The majestic Pancakes in her natural habitat. On the kitchen table.

What did we learn:

  1. Get pet insurance. If you decide to adopt a pet look into the Healthy Start program. We plan on keeping this insurance plan for a year in case anything else comes up related to this issue or something unexpected. Our insurance plan is $44 a month, comes with a $100 yearly deductible and has a $5000 per year limit on each condition or injury. So that means we've used up our $5000 limit this year for anything related to this condition but come November we will have another $5000 if her polyp returns. And remember that insurance plans do not cover preexisting conditions so if we were to cancel this plan and enroll her again it wouldn't cover anything related to the vestibular condition.

  2. Emotional support is so important. Dealing with anything health related, whether it's a person or a pet, is really stressful. I've cried a lot over the last few months out of worry and concern for this tiny creature that completely relies on us for her well-being. Having someone to lean on and talk through this experience made it doable because we were in this together and it really made me value our relationship. Not everyone chooses to be in a relationship but we all need emotional support from people we love to get through these difficult experiences and it's important to recognize that we need to reach out more to our friends and family members when they are trying to navigate these stressful situations. If you're in the midst of a stressful situation, don't be afraid to ask for help. I often try to take on more than I can emotionally handle and that never works out well. I'm also working on actively asking for help more often.

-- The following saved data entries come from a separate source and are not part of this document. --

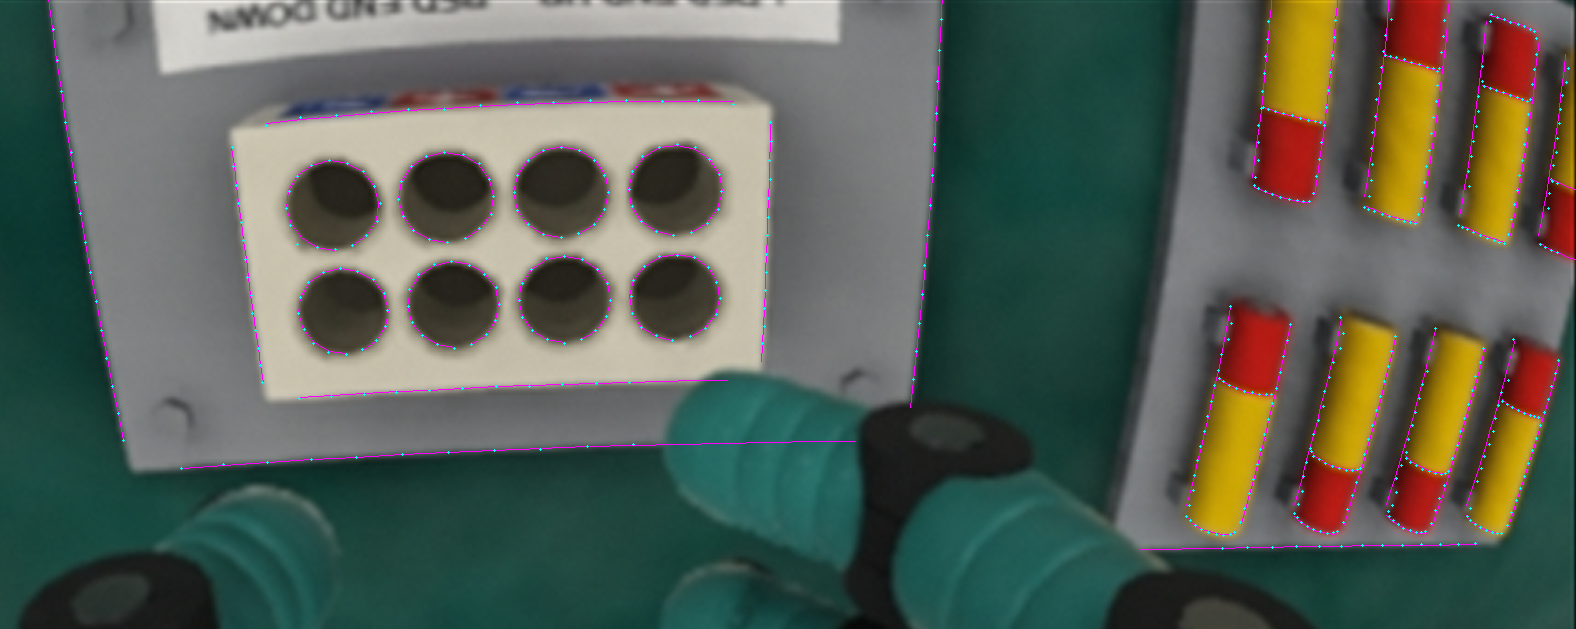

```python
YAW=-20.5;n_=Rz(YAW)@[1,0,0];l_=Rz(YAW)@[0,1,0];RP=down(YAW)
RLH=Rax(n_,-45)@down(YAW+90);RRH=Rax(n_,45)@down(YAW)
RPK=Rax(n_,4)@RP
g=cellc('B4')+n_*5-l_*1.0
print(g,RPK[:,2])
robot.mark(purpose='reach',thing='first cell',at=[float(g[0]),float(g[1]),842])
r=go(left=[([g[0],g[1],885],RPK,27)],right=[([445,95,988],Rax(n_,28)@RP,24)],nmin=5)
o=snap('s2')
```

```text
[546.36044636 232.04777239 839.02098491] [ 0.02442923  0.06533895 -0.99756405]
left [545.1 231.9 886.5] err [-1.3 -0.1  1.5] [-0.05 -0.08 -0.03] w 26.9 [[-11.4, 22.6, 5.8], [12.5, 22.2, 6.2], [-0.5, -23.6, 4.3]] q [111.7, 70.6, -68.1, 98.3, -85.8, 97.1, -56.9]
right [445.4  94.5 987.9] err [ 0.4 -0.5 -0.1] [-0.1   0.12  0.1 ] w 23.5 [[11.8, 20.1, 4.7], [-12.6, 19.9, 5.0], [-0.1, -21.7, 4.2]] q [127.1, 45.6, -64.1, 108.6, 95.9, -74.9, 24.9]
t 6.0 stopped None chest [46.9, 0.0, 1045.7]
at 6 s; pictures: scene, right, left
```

  3. Pets are a big responsibility. This might seem obvious but deciding to adopt a pet is a big decision with really big potential responsibilities like a $6500 condition that presents itself a month after you adopt them. I adopted Pancakes under the false assumptions that cats are "easy" but quickly learned that while Harper was easy cats are not. Adopting a pet is so wonderful and rewarding in so many ways but it's not all sunshine and rainbows. Sometimes it's also vomiting, late night emergency vet trips and surgery.

Best friends whether they like it or not!